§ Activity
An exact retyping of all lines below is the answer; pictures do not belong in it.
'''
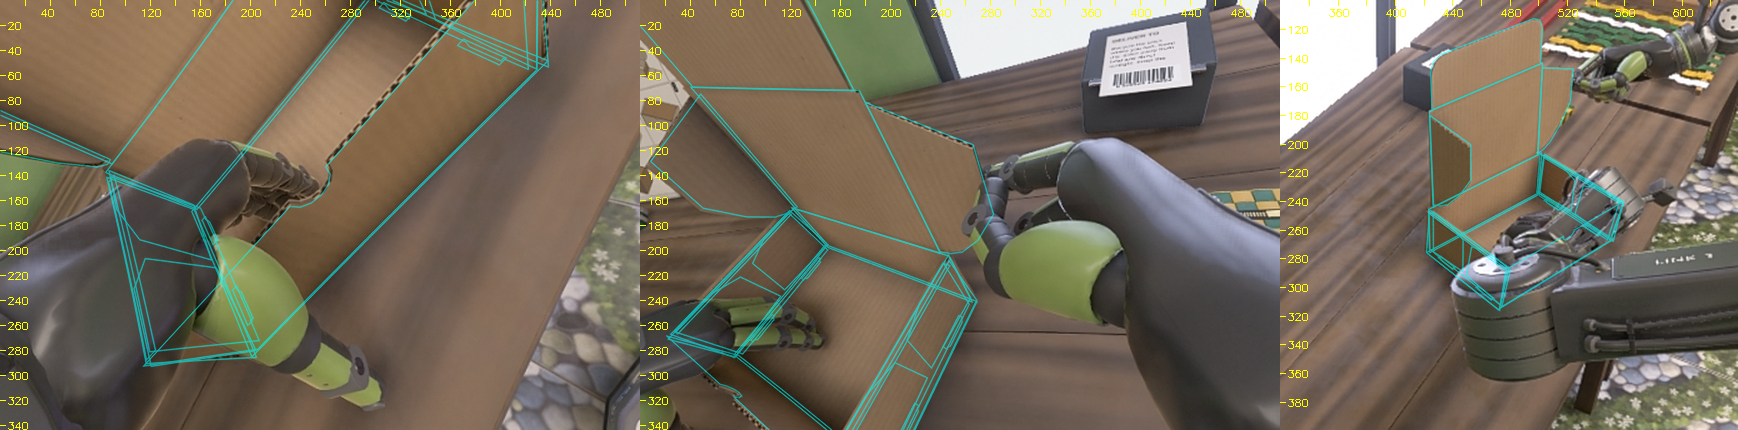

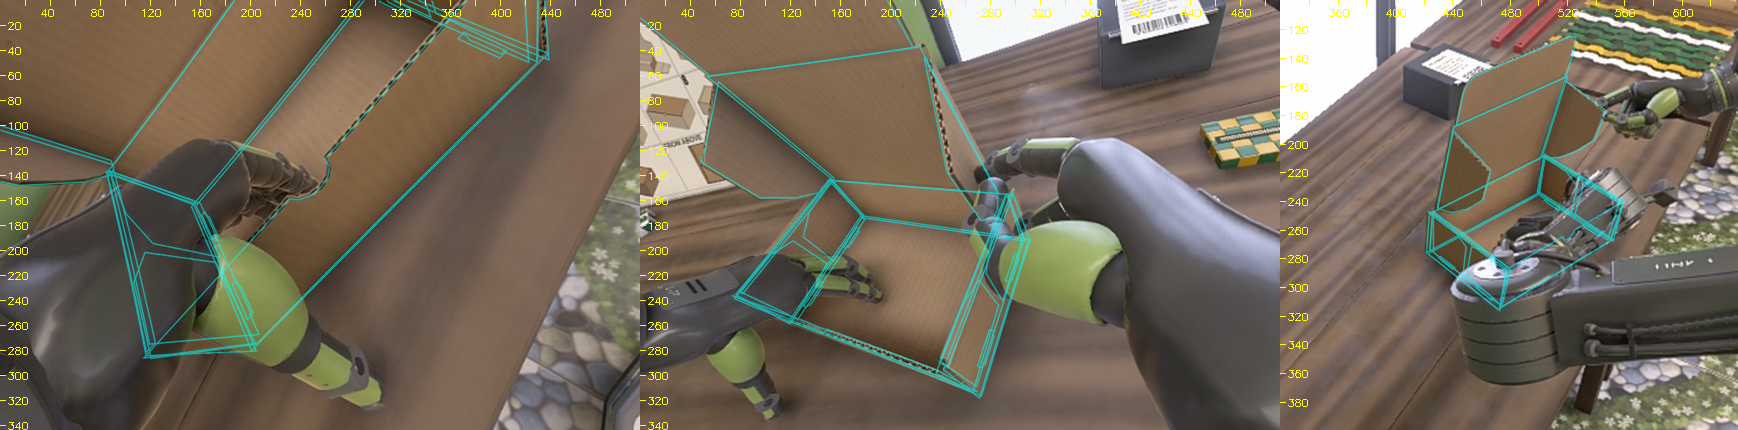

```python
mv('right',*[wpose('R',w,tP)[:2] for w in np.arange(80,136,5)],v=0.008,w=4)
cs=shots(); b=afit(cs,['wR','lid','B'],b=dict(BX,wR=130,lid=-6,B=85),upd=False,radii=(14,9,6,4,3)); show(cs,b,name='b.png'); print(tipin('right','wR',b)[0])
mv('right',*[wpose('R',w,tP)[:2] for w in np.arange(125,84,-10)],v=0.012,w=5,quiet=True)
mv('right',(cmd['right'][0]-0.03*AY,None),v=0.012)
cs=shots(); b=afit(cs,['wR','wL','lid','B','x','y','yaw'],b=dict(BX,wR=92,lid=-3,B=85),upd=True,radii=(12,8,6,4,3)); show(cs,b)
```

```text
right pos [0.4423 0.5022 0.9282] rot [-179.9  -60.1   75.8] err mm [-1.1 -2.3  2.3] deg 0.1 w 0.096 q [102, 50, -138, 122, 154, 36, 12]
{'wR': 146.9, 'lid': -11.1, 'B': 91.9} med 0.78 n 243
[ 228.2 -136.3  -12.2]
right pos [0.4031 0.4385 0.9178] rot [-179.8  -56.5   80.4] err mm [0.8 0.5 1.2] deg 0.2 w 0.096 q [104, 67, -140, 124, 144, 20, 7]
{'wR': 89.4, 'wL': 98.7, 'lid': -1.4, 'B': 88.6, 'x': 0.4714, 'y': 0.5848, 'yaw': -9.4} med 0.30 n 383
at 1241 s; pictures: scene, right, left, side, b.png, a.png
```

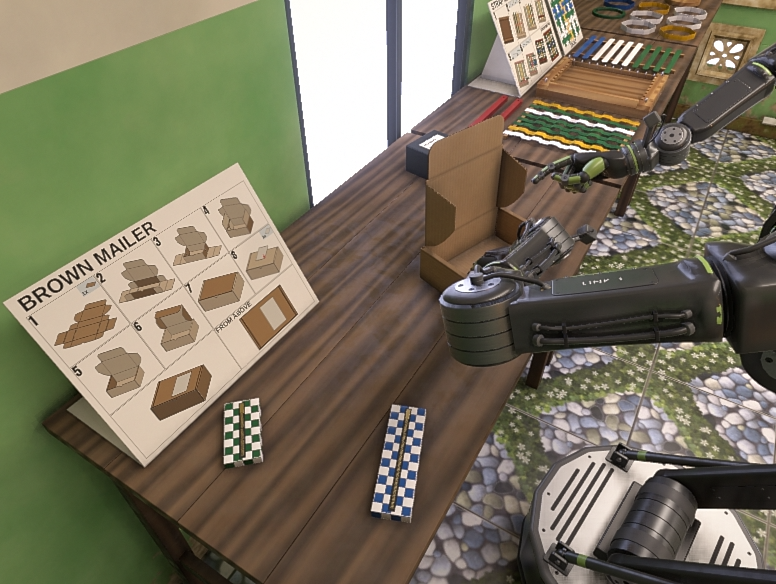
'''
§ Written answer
```python
mv('right',*[wpose('R',w,tP)[:2] for w in np.arange(80,136,5)],v=0.008,w=4)
cs=shots(); b=afit(cs,['wR','lid','B'],b=dict(BX,wR=130,lid=-6,B=85),upd=False,radii=(14,9,6,4,3)); show(cs,b,name='b.png'); print(tipin('right','wR',b)[0])
mv('right',*[wpose('R',w,tP)[:2] for w in np.arange(125,84,-10)],v=0.012,w=5,quiet=True)
mv('right',(cmd['right'][0]-0.03*AY,None),v=0.012)
cs=shots(); b=afit(cs,['wR','wL','lid','B','x','y','yaw'],b=dict(BX,wR=92,lid=-3,B=85),upd=True,radii=(12,8,6,4,3)); show(cs,b)
```

```text
right pos [0.4423 0.5022 0.9282] rot [-179.9  -60.1   75.8] err mm [-1.1 -2.3  2.3] deg 0.1 w 0.096 q [102, 50, -138, 122, 154, 36, 12]
{'wR': 146.9, 'lid': -11.1, 'B': 91.9} med 0.78 n 243
[ 228.2 -136.3  -12.2]
right pos [0.4031 0.4385 0.9178] rot [-179.8  -56.5   80.4] err mm [0.8 0.5 1.2] deg 0.2 w 0.096 q [104, 67, -140, 124, 144, 20, 7]
{'wR': 89.4, 'wL': 98.7, 'lid': -1.4, 'B': 88.6, 'x': 0.4714, 'y': 0.5848, 'yaw': -9.4} med 0.30 n 383
at 1241 s; pictures: scene, right, left, side, b.png, a.png
```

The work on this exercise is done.